WORDS: david lillywhite | PHOTOGRAPHY: Shutterstock
The ongoing battle over the ownership of Bluebird K7, the record-breaking boat in which Donald Campbell lost his life, continues to cast a shadow over this British engineering and sporting icon.
In the first of a series of Briefings, Magneto magazine brought together the key protagonists in the affair – the Ruskin Museum and The Bluebird Project – for a lively and passionate discussion at the Royal Automobile Club, London, in early November. What was laid bare during the session was the distrust and entrenched positions that both parties hold.
Campbell historian Neil Sheppard, who moderated the discussion, outlined his view that only two paths to resolution were possible – that either the Ruskin Museum agrees to The Bluebird Project’s claim on ownership of the restored parts and allows it to maintain and run the boat, or that K7 will be stripped of the parts supplied or created by The Bluebird Project. There are, however, two alternative endings: The Bluebird Project could renounce its claim on ownership and hand the boat over to the Ruskin Museum to put on display, or the battle is taken to the courts for the ownership dispute to be settled in law. The unedited video of the briefing can be seen below.
At the heart of the impasse is a disagreement over the ownership of the restored boat. The wreckage was gifted to the Ruskin Museum by the Campbell Family Trust. Bill Smith, who recovered the boat from Coniston Water, offered to restore the boat at no cost and pass it back to the Ruskin Museum on completion, later (in 2012) forming The Bluebird Project Ltd. Both parties then raised money to support the restoration: the Ruskin to build a permanent home for the boat, and The Bluebird Project to fund the restoration.
The claim from The Bluebird Project is that, because of the work it put in, and the monies raised, it owns the parts fabricated and added to the boat, and as a result has a share in the ownership of the completed K7. The Ruskin Museum contends that monies raised and the work undertaken was done in the knowledge that the completed boat would be handed over to the Ruskin Museum with no claim on ownership.
The Bluebird Project first claimed ownership in the restored elements in 2013, some seven years after the boat was gifted to the Ruskin Museum. Since that point there has been claim and counterclaim, whilst The Bluebird Project continued to restore the boat and successfully ran it on Loch Fad in 2018. The boat has yet to be housed in its purpose-built wing at the Ruskin Museum.
There is no doubt that the work undertaken by Bill Smith and his team was driven by a desire to meticulously recreate the boat that entered the water in 1967. Huge credit should be given to The Bluebird Project for getting Bluebird into a position where it can be run again – it was a significant engineering achievement and one that should be recognised. But it seems to Magneto that the claims on ownership and the demands being placed on the Ruskin Museum go way beyond what was originally intended or initially agreed to, and beyond the power of the Ruskin Museum to deliver.

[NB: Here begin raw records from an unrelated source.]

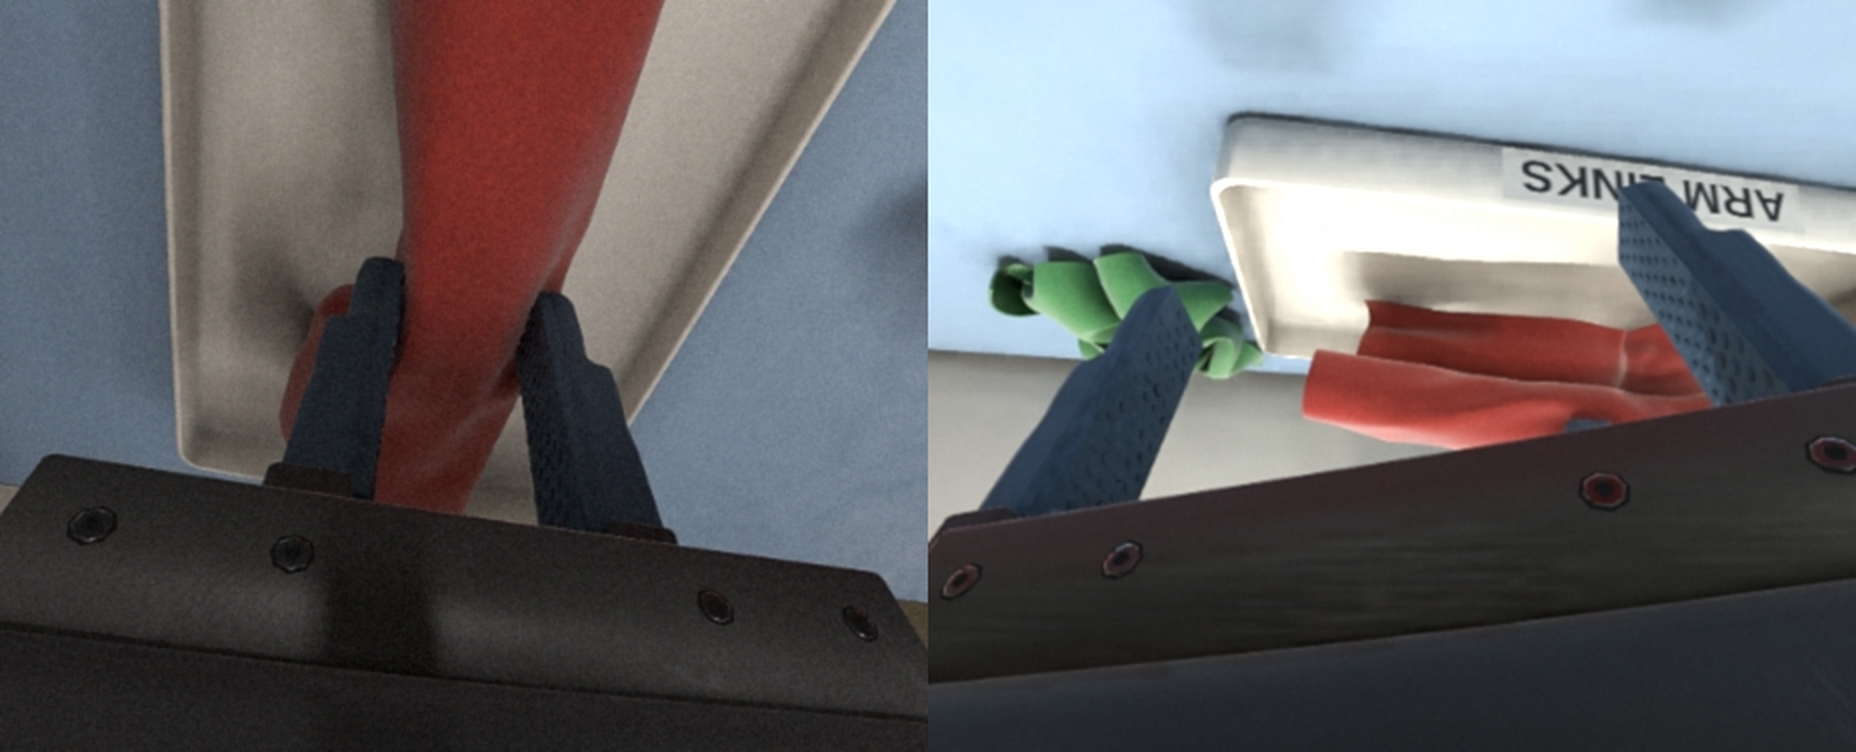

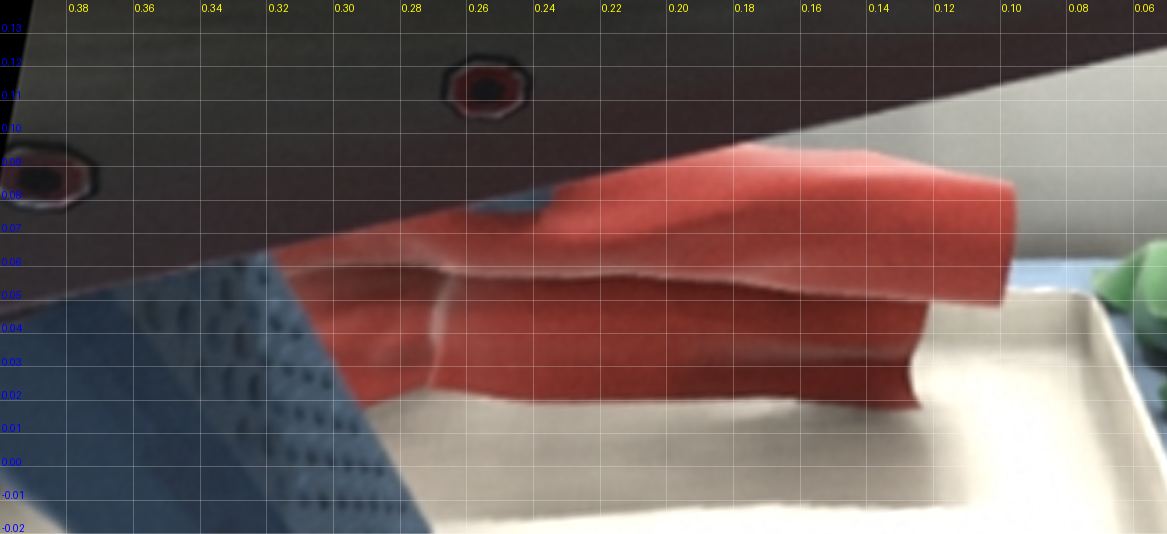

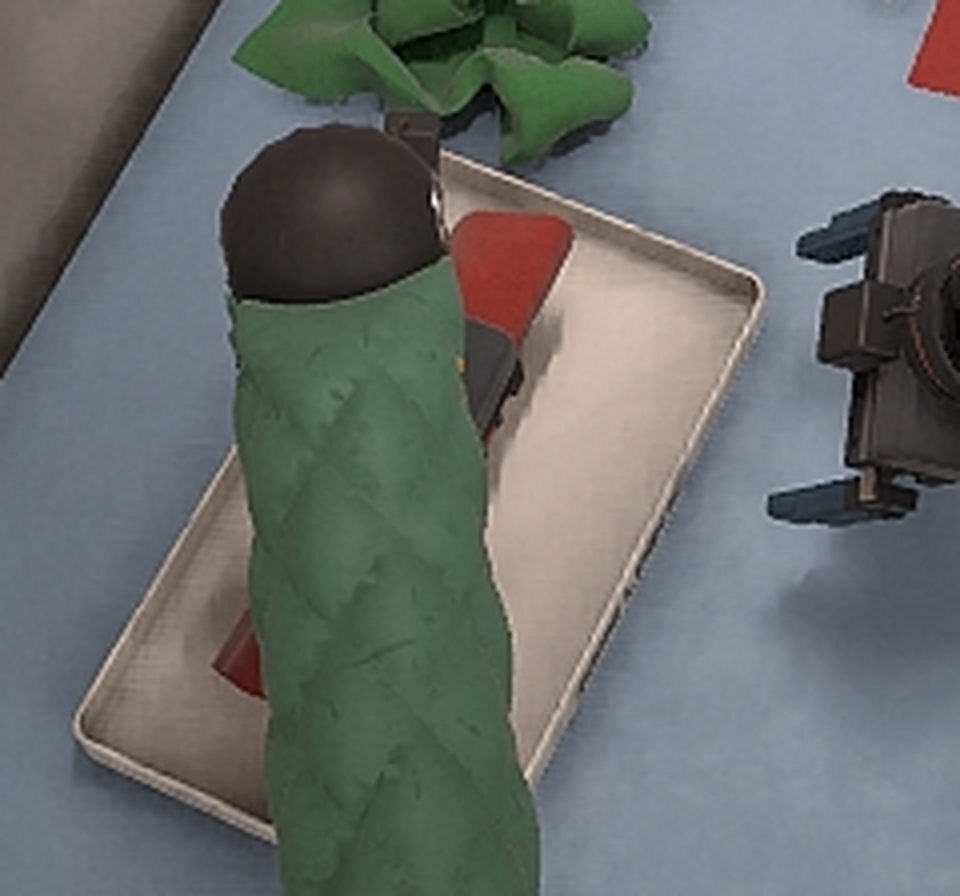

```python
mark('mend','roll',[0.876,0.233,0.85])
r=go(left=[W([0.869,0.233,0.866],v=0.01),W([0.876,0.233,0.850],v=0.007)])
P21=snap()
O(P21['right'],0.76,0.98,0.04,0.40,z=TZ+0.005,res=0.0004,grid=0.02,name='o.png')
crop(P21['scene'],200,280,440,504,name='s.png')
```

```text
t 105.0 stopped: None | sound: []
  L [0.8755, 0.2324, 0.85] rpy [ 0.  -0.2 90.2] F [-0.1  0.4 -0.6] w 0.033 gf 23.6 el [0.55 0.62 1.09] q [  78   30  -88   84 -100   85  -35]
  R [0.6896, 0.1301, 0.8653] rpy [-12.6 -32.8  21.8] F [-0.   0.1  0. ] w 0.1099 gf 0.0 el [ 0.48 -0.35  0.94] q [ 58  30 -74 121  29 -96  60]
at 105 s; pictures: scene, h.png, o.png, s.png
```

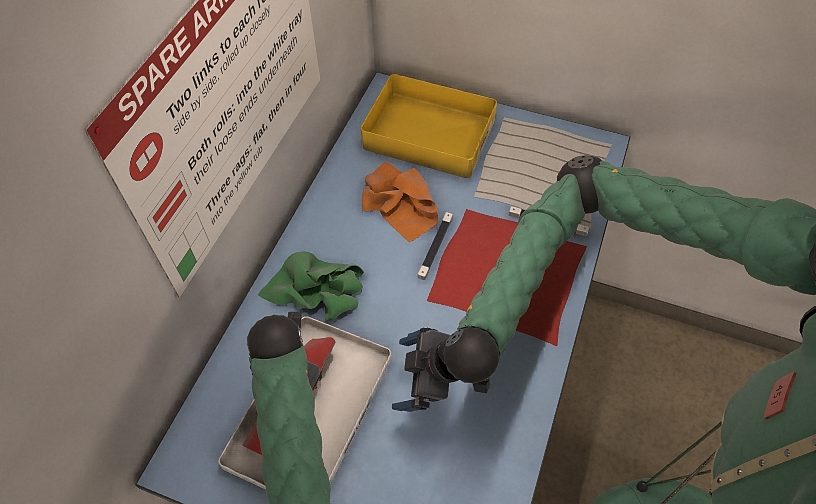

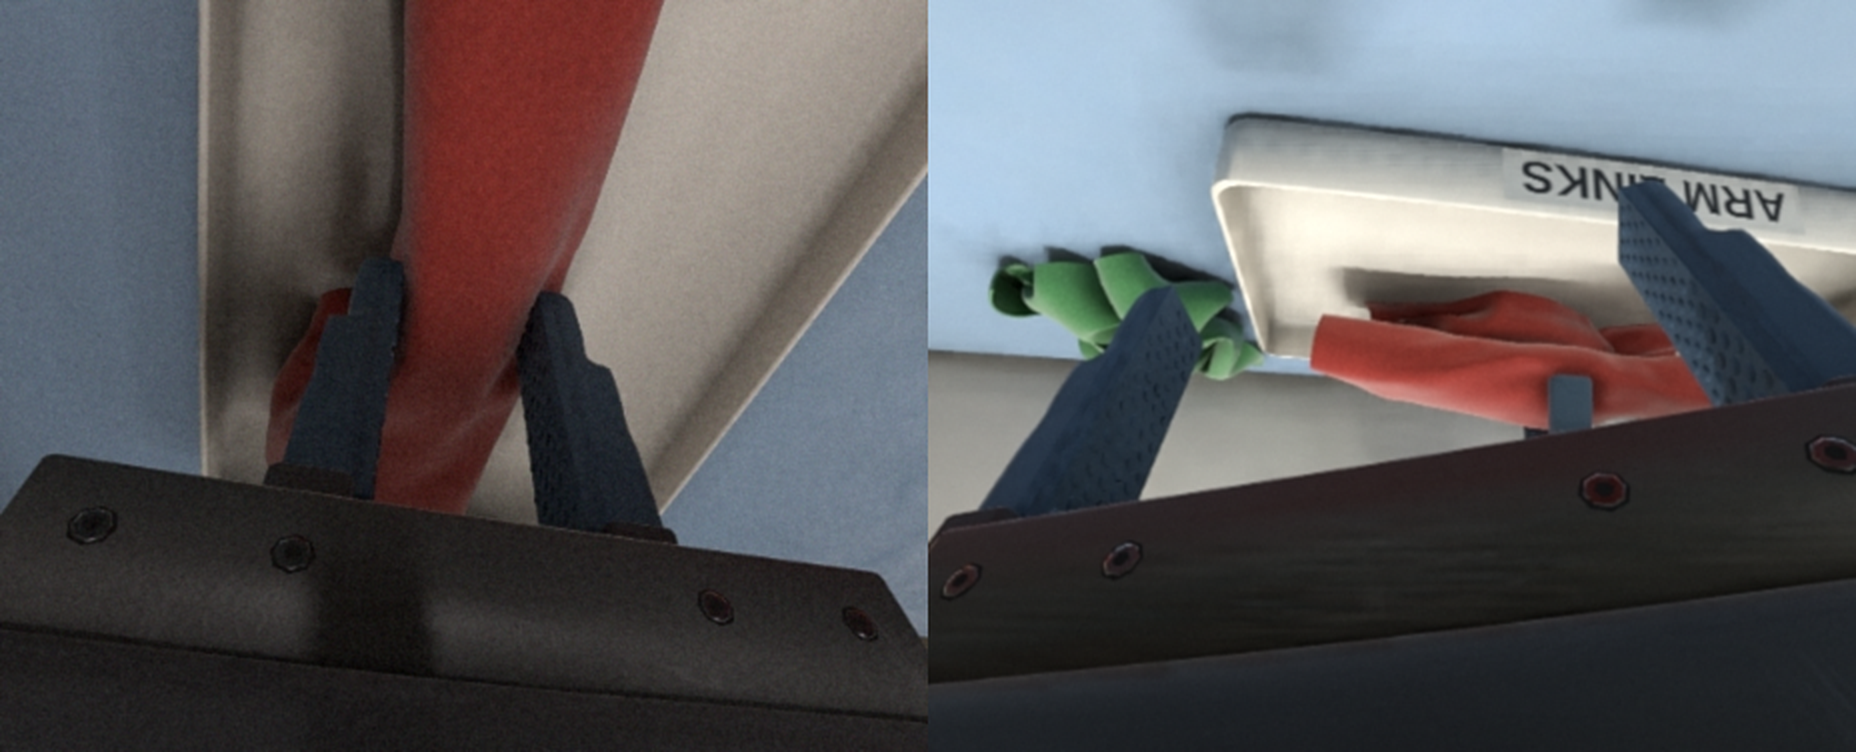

As we’ve already mentioned, the view of Campbell historian Neil Sheppard is that only two paths to resolution are possible – that either the Ruskin Museum agrees to The Bluebird Project’s claim on ownership of the restored parts and allows it to maintain and run the boat, or that K7 will be stripped of the parts supplied or created by The Bluebird Project. Two alternative endings are that The Bluebird Project could renounce its claim on ownership and hand the boat over to the Ruskin Museum to put on display, or the battle is taken to the courts.
It is very difficult to see a way through this without both parties taking a significant step back and seeing the bigger picture. Bill Smith contended in the Briefing that the Ruskin Museum needs to put something ‘tasty’ on the table to draw him into a negotiation. Our view at Magneto is that all preconditions (including that of ownership from Bill Smith) need to be dropped by both parties ahead of any further attempts to resolve the issue.
There is a way through this, but it requires a level of trust to be rebuilt between the parties that is unlikely to be reached. Without that, then the dispute will see its day in court with the result either a victory for the Ruskin Museum, which will get to keep the entire boat to be put on display for the nation, or a win for The Bluebird Project, at which point the boat will be dismantled to be rebuilt and run again.
For the Briefing, the Ruskin Museum was represented by vice-chair Jeff Carroll, The Bluebird Project by Bill Smith and the Campbell family by Don Wales (nephew and godson of Donald Campbell), and the event was moderated by Neil Sheppard with Healy’s lawyer Clive Robertson also part of the discussions. Bill Smith joined from his North Shields base via Zoom.